Rhetorical strategy for justifying more natural gas

A bridge fuel, bridge technology or transition fuel is a metaphor and policy framework for justifying investments in further use of natural gas as part of the energy transition.

Despite clear science that natural gas infrastructure would not be compatible with global emissions reductions the talking point was advanced by lobbyists for fossil fuel companies starting in the early 2010s. The strategy is compared to similar techno-fixes such as terms like "clean coal" or policy frameworks that overpromise the potential of technologies like carbon capture and storage.

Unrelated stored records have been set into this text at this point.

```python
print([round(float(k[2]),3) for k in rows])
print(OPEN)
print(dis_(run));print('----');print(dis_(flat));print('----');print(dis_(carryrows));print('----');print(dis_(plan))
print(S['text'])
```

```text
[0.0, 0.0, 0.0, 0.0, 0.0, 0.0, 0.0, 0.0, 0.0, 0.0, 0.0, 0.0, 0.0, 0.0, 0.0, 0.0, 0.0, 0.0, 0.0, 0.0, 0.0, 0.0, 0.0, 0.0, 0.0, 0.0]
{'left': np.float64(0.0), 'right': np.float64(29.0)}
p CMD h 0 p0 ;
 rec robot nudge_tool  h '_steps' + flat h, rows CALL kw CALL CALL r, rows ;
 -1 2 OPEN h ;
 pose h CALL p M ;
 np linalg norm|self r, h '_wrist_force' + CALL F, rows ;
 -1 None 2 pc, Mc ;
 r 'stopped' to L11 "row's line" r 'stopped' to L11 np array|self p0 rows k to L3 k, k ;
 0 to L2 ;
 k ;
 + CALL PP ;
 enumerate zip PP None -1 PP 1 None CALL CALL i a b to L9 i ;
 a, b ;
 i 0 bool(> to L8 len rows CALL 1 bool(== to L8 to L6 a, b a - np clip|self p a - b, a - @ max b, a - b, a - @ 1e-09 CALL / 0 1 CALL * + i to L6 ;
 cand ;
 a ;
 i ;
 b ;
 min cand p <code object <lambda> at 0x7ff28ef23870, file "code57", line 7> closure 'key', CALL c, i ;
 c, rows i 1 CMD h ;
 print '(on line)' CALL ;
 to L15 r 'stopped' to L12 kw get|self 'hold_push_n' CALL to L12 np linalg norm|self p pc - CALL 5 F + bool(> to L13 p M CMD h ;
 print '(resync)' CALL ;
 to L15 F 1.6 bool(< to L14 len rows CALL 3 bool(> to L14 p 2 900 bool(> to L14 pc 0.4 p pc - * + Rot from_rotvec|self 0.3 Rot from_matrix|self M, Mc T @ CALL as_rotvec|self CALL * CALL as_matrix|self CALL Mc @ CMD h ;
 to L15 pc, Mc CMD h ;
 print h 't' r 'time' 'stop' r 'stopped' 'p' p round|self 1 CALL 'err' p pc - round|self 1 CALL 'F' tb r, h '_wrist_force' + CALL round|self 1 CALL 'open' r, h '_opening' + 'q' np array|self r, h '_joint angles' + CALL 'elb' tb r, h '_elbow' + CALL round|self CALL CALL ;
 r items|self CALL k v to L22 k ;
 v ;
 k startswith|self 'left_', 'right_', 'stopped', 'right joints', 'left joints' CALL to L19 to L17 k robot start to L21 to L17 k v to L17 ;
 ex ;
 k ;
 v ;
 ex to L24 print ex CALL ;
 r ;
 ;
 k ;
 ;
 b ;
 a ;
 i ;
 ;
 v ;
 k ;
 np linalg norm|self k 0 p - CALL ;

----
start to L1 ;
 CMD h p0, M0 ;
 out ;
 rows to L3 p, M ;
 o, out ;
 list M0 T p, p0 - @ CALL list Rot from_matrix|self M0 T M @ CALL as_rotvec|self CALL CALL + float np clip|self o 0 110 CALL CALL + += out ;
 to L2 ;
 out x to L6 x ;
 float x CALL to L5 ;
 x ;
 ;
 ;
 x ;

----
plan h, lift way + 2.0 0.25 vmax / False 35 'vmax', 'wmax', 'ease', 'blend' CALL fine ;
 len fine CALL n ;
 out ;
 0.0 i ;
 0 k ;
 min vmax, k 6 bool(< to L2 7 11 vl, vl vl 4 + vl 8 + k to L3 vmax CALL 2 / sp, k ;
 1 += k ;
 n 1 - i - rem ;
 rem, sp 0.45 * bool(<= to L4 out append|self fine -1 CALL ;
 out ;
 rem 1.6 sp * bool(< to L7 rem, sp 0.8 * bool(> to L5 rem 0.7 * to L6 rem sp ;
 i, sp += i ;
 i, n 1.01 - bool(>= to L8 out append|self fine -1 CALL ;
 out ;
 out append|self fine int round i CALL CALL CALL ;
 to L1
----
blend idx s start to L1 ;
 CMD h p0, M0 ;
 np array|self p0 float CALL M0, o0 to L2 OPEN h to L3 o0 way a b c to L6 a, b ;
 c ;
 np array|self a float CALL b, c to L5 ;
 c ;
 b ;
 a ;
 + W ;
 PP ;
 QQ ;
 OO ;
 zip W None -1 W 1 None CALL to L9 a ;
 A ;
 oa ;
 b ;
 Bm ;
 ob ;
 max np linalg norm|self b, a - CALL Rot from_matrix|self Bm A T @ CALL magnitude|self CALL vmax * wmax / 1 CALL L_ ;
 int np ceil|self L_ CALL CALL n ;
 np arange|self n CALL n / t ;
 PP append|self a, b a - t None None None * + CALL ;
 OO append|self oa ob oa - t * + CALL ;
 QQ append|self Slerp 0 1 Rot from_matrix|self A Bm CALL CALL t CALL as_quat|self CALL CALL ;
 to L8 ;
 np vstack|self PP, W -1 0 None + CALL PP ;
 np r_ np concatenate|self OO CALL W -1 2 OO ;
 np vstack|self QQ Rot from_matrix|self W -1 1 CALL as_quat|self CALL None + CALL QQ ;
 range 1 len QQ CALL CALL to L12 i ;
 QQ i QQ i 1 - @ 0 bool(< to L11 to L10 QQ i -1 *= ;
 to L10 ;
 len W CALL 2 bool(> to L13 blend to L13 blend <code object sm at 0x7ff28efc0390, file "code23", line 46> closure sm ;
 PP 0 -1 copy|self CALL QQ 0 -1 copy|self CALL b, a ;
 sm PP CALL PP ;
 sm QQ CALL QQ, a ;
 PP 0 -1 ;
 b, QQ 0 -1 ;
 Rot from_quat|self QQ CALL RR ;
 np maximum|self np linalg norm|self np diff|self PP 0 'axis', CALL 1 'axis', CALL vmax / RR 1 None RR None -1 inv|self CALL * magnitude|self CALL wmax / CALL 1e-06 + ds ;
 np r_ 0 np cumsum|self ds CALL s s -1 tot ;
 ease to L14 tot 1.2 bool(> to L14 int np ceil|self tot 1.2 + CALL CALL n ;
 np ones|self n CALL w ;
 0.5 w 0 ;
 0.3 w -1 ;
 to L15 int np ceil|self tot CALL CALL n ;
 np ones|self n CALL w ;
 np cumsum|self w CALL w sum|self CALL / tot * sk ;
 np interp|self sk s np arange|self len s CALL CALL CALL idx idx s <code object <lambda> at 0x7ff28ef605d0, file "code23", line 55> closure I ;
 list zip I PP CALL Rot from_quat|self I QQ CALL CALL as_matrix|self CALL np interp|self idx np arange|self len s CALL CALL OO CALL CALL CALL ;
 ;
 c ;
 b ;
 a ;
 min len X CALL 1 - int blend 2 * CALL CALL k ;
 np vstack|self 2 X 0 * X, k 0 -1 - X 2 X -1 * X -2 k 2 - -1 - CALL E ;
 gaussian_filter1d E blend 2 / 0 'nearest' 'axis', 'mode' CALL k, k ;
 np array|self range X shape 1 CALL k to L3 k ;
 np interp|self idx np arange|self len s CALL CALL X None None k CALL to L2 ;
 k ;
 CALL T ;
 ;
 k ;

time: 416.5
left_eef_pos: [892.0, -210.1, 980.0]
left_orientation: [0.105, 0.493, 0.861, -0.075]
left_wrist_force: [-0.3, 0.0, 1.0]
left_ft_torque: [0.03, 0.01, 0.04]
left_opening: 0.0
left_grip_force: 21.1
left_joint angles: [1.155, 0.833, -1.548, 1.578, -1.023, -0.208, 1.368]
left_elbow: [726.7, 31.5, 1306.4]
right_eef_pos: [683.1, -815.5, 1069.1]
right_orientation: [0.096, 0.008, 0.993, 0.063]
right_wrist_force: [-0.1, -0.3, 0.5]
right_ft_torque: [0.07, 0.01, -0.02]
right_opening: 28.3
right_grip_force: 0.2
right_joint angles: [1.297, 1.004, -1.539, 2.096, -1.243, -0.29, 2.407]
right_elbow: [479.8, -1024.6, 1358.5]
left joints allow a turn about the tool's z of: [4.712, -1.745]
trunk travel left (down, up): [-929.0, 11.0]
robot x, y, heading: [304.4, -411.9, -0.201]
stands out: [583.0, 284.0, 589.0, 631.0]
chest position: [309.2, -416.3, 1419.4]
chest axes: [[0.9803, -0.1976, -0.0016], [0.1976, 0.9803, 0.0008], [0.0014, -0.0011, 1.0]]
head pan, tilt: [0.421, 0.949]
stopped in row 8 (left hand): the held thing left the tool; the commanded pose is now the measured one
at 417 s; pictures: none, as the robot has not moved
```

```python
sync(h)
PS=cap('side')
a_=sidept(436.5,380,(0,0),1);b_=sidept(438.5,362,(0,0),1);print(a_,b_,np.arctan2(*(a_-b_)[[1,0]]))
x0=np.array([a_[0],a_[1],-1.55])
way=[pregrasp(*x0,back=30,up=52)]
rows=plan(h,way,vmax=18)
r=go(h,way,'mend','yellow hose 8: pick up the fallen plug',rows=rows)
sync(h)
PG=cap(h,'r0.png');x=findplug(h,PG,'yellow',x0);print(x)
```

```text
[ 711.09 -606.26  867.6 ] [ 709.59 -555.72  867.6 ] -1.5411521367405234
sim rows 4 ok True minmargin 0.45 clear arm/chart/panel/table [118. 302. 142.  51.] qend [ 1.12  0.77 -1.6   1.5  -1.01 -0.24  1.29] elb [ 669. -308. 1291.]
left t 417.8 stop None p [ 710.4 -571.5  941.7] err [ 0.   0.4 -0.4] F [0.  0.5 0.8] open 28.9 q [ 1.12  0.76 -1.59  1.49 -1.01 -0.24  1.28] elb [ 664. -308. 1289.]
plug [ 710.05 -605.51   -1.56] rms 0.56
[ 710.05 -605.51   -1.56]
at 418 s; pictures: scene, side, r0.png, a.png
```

Early climate and energy transition science from 1990s and 2000s often included natural gas power generation in modeling to help with reducing overall emissions; subsequent research has shown that it is neither compatible with zero emissions or economically viable after advances in renewable energy commercialization. The 2023 IPCC Sixth Assessment report concluded that natural gas power plants only make sense under very specific conditions with carbon capture and fugitive gas prevention technologies.

The first use of the "bridge fuel" language is documented in North America, but has been used in other contexts such as Europe and Asia. The use of "natural gas" as a bridge or transitional fuel is in policy in multiple countries, such as Vietnam and Indonesia.

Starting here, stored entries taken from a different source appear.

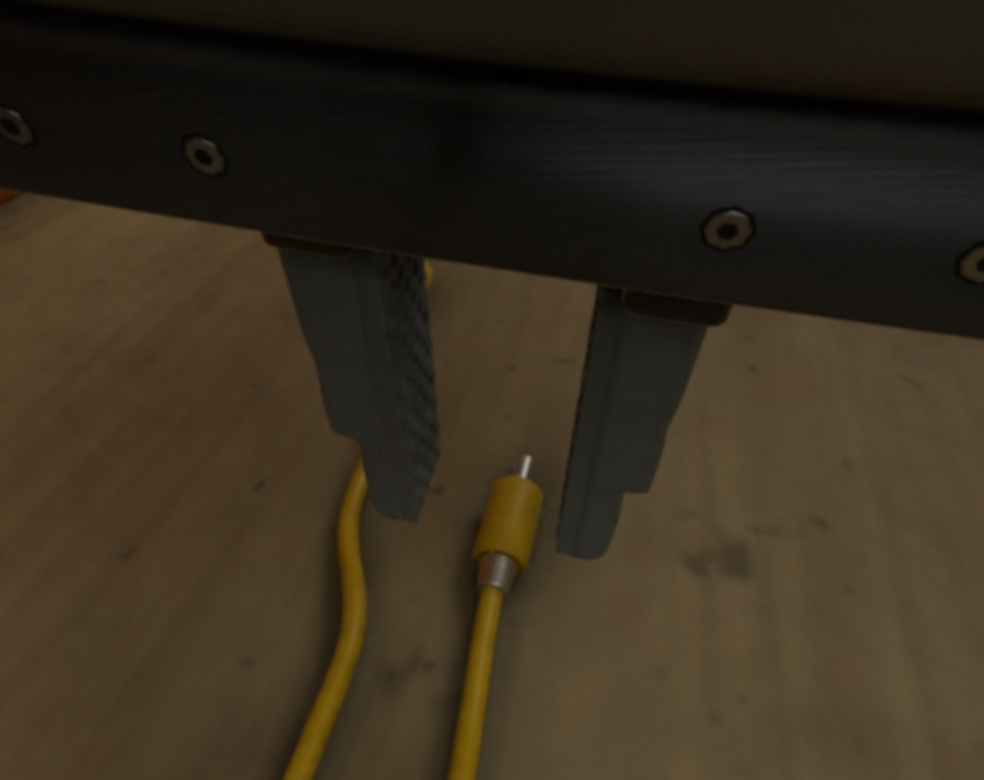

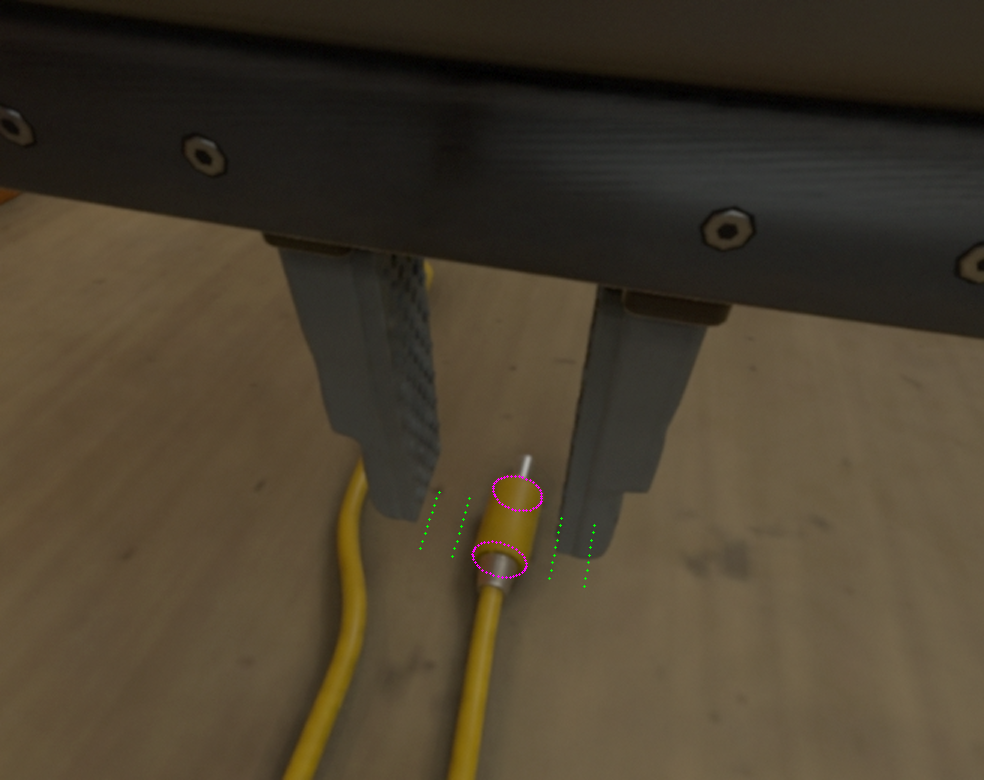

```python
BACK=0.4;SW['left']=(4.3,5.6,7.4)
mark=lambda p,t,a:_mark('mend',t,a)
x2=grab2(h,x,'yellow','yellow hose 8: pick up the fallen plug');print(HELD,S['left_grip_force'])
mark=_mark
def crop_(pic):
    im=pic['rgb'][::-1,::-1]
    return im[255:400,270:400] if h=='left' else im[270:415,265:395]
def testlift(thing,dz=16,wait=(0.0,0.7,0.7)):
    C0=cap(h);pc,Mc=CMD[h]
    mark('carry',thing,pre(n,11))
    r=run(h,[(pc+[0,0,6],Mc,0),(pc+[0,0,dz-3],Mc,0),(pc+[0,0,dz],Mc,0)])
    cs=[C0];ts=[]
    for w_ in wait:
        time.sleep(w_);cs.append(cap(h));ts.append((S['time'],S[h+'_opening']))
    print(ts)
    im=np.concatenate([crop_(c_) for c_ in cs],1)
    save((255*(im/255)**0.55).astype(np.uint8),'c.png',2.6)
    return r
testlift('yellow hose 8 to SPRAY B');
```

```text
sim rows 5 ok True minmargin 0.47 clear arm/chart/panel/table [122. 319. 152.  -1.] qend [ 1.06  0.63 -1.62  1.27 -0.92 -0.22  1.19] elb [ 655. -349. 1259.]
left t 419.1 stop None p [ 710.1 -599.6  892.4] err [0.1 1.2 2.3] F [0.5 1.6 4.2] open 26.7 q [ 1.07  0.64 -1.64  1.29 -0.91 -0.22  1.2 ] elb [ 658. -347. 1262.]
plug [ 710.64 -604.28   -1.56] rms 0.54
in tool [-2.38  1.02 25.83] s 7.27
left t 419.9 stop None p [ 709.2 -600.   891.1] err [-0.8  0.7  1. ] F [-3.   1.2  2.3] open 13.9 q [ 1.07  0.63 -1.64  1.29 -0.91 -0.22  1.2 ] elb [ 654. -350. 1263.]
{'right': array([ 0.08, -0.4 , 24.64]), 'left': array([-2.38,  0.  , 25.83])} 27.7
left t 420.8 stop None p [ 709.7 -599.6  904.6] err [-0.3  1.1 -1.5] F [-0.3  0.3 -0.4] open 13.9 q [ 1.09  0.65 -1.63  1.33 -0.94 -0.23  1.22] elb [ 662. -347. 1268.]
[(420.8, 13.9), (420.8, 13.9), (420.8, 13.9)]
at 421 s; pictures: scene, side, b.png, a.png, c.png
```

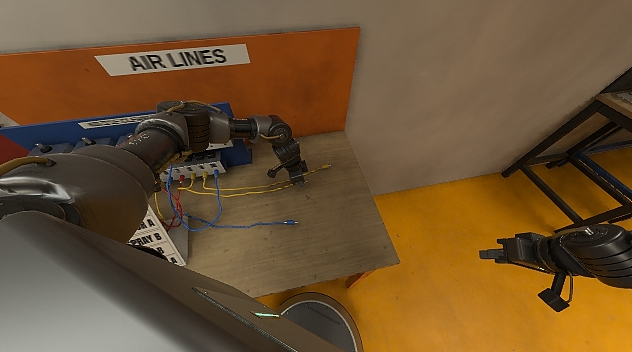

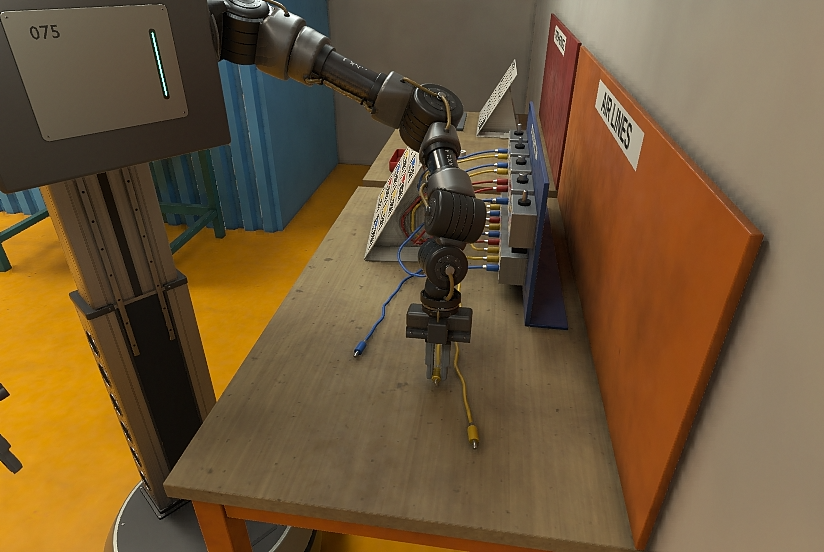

== Policy and scientific context ==
As part of the energy transition and reducing carbon emissions in order to mitigate climate change, governments and policy makers typically look for power plants and other infrastructure to replace carbon-emitting infrastructure operating on coal or oil, especially for dispatchable generation for the times when variable renewable energy is not available. Communicators, lobbyists and fossil fuel companies committed to further investment in fossil fuel infrastructure often propose natural gas as a substitute for the "dirtier" emissions of coal. In particular, natural gas is often framed as a "cleaner" fossil fuel with fewer direct emissions. Some scholars have described this as an attempt of "Big gas" to take market share from the coal industry while delaying renewables.

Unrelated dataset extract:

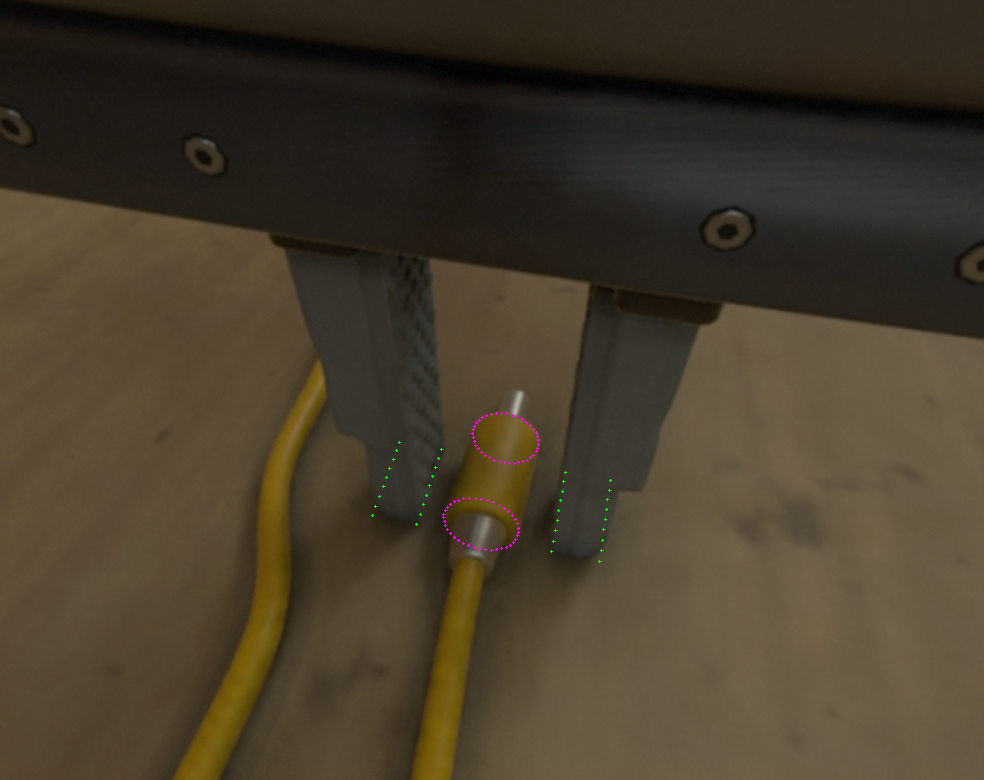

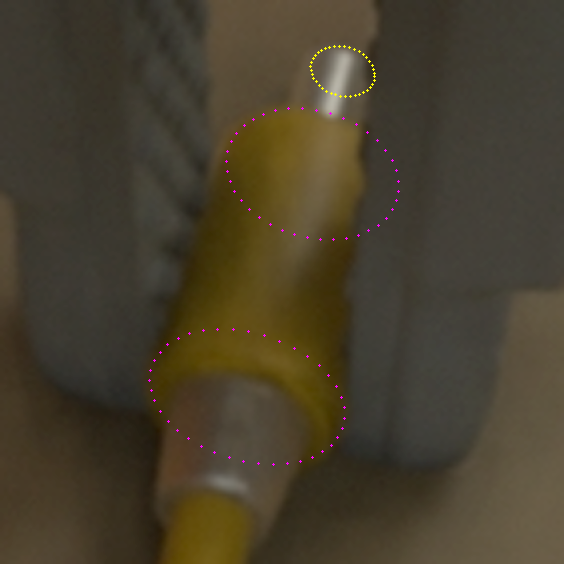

While early evaluations, including early IPCC reports, assumed natural gas would be an important part of the energy transition, recent scholarship has consistently shown that it is inconsistent with emission reductions goals. The IPCC Sixth Assessment report describing "unabated gas", or gas without 90% emissions reductions through carbon capture and storage, not compatible with international emissions reductions goals. Multiple reviews of policy initiatives that used natural gas as a bridge fuel from coal or oil, found that the claims of lower lifecycle greenhouse emissions are often untrue when factoring in the 35+ year lifecycle of the infrastructure as plants become stranded assets and fugitive emissions from extraction and leaks during transport. Policy frameworks that use bridge fuels consistently overpromise the reduction in emissions and the cost effectiveness of using fossil fuels, instead of investing in renewable energy and other zero carbon technologies.

Other fuels such as biofuel and green hydrogen can often use the same infrastructure as oil or natural gas, so are sometimes treated as a substitutable fuel and policies to use these get described as bridge fuels. Though most climate modeling suggests that these alternative fuels are important for hard-to-abate sectors (such as high-heat industries and aviation), most technologies can rely on renewable energy.

== In different geographies ==
Multiple studies have found that North American policy makers and fossil fuel companies particularly promoted this frame in light of the North American shale gas boom. Notably politicians in the United States, from both political parties argued for natural gas as a bridge away from coal, including Barack Obama.

Countries like Germany in Europe, often have built plans for coal phase-out that include natural gas or hydrogen as transitional fuels. The European natural gas industry aggressively promoted policies which advanced use of natural gas in both EU wide and national energy policies. Despite energy planning documents relying on natural gas as a bridge fuel, a 2023 evaluation of the economics of gas as a bridge fuel found it not to be an "economically justified" policy strategy.

In China, the bridge fuel narrative never took hold, instead nationalist energy rhetoric focused on energy independence.

Countries such as India, Malaysia and Vietnam, often have natural gas as a "transition fuel" factored into their policy frameworks for energy transition.